Family of millipedes

Megalotylidae is a family of millipedes belonging to the order Chordeumatida. This family includes 36 species in two genera. These millipedes are found from the Himalayas to the Russian Far East and southeast Asia. This family is notable for including some of the largest species in the order Chordeumatida, including one species (Nepalella grandis) reaching 42 mm in length.

== Taxonomy ==
The Russian zoologist Sergei I. Golovatch first proposed this family in 1978 to contain the newly discovered genus Megalotyla. In 1979, the American zoologist William A. Shear originally described the genus Nepalella under the family Conotylidae, but in 1983, Golovatch proposed including this genus in the family Megalotylidae instead.
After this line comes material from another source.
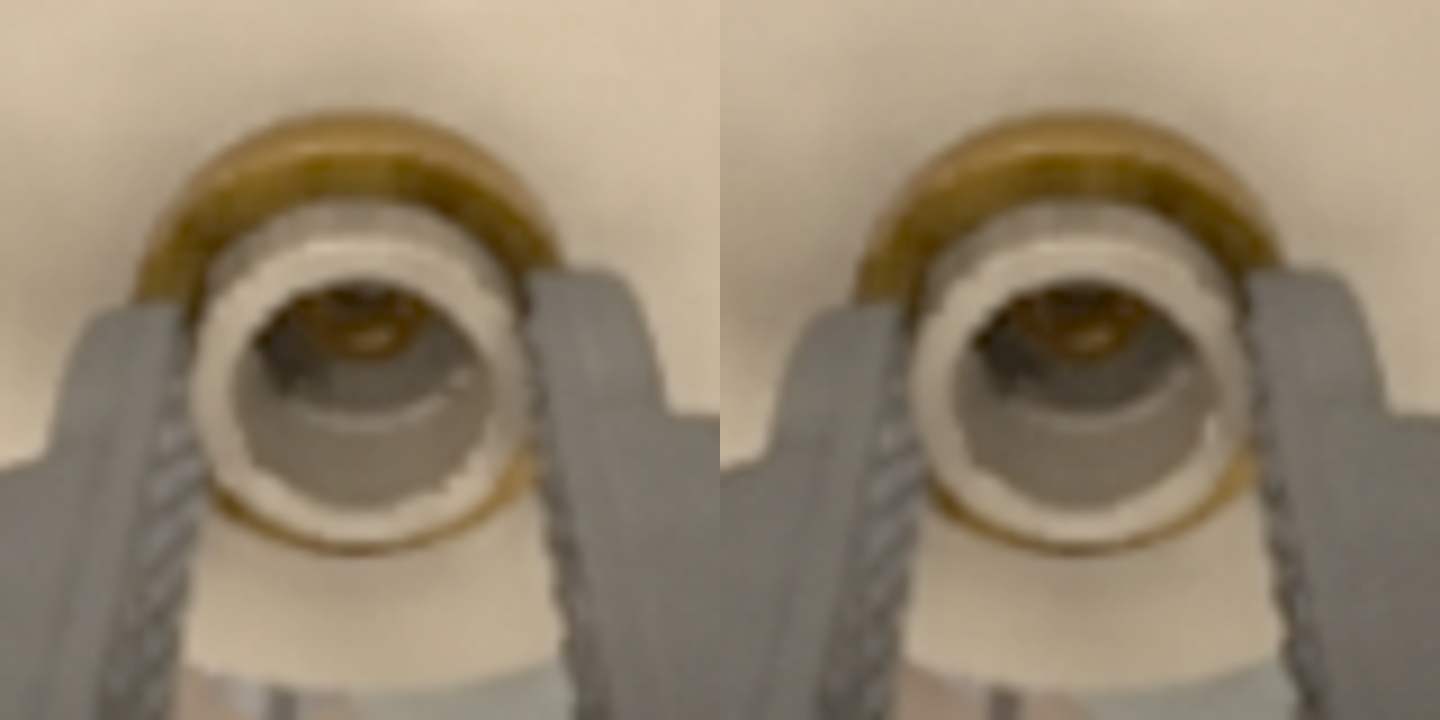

Since then, authorities writing about the genus Nepalella have consistently placed this genus in the family Megalotylidae. Despite this longstanding consensus in the literature, some references instead list the genus Nepalella under the family Lankasomatidae.

== Distribution ==
The genus Megalotyla includes two species found in the Russian Far East and North Korea. The genus Nepalella contains 34 species with a more southern distribution: Eighteen species of Nepalella are found in southern China, ten others in Nepal, three more in Thailand, two more in Myanmar, and one more in northern Vietnam.

== Description ==
Millipedes in this family, including the genus Nepalella as well as the genus Megalotyla, range from 10 mm to 42 mm in length. Adults have either 28 or 30 segments (counting the collum as the first segment and the telson as the last). The anterior gonopods in this family are markedly reduced, sometimes leaving only the sternum.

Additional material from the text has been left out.